Although Ehrlich was not the first to raise the alarm about population issues – concern had been widespread in the 1950s and 1960s – his charismatic and media-savvy approach brought the issue to a new level of media prominence.[11][12]
The Population Bomb
The Population Bomb began with this statement: The battle to feed all of humanity is over. In the 1970s hundreds of millions of people will starve to death in spite of any crash programs embarked upon now. At this late date nothing can prevent a substantial increase in the world death rate ...[13] Ehrlich argued that the human population was too high already, and that while the level of disaster could be mitigated, humanity could not prevent severe famines, the spread of disease, social unrest, and other negative consequences of overpopulation. However, he argued that societies must take strong action to curb population growth in order to mitigate future disasters both ecological and social.
In the book Ehrlich presented a number of "scenarios" detailing possible future events, some of which have been held up as examples of errors in the years since. Of these scenarios, Ehrlich has said that although, "we clearly stated that they were not predictions and that 'we can be sure that none of them will come true as stated,’ (p. 72) – their failure to occur is often cited as a failure of prediction. In honesty, the scenarios were way off, especially in their timing (we underestimated the resilience of the world system). But they did deal with future issues that people in 1968 should have been thinking about." Ehrlich further states that he stands behind the central thesis of the book, and that its message is as apt today as it was in 1968.[10]

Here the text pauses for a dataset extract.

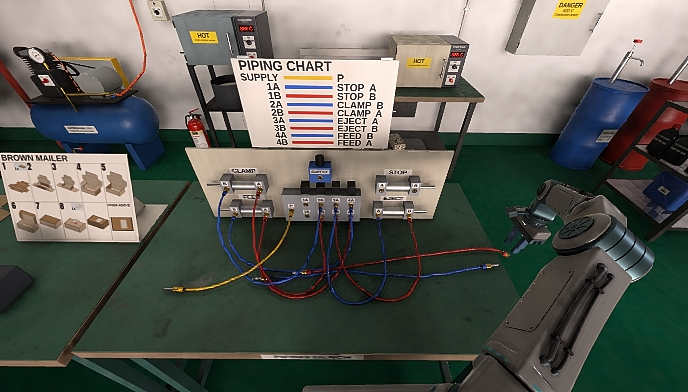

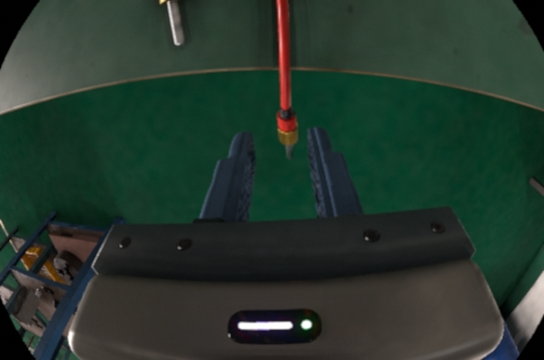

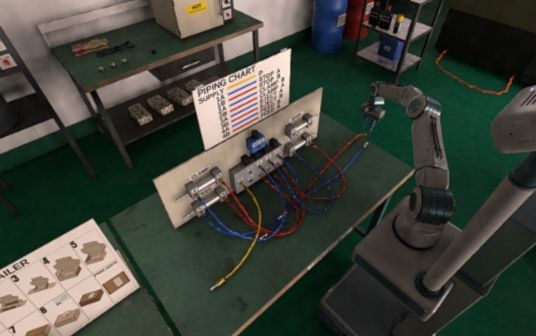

Ehrlich's views on the situation have evolved over time, and he has presented a number of different proposed solutions. However, he always has been a strong advocate of government intervention into population control.[citation needed] In Population Bomb he wrote, "We must have population control at home, hopefully through a system of incentives and penalties, but by compulsion if voluntary methods fail. We must use our political power to push other countries into programs which combine agricultural development and population control."[13] Voluntary measures he has supported include the easiest possible availability of birth control and abortions. He was not opposed to mandatory population control if necessary, including the suspension of food aid to countries which were considered "hopeless" to feed their populations.[14] Critics have alleged that he was in favor of forced abortion and sterilization. However, this is not true. The Ehrlichs did describe these coercive methods in their 1977 textbook, Ecoscience: Population, Resouces, Environment but they did not endorse them, saying, "A far better choice, in our view, is to expand the use of milder methods of influencing family size preferences, while redoubling efforts to ensure that the means of birth control, including abortion and sterilization, are accessible to every human being on Earth within the shortest possible time. If effective action is taken promptly against population growth, perhaps the need for the more extreme involuntary or repressive measures can be averted in most countries."[15] Today Paul Ehrlich has become more focused on the United States, claiming that it must get its population (and consumption) under control as an example to the rest of the world. He has disavowed some of the what he said in The Population Bomb. He still thinks that governments should incentivize people to have two or fewer children, for example through high taxes on people who have more.[16] Ehrlich believes there is an "optimal" human population, given current technological realities.[17] He believes that policy should be geared toward driving the global population toward that number (1.5-2 billion according to his 1994 estimate).
During a 2004 interview, Ehrlich answered questions about the predictions he made in The Population Bomb. He acknowledged that some of what he had written had not "come to pass", but reaffirmed his basic claim that "population growth was a major problem. Fifty-eight academies of science said that same thing in 1994, as did the world scientists' warning to humanity in the same year. My view has become depressingly mainline!", he said.[18] Ehrlich also noted that 600 million people were very hungry, billions were under-nourished, and stated that his predictions about disease and climate change were essentially correct.[18]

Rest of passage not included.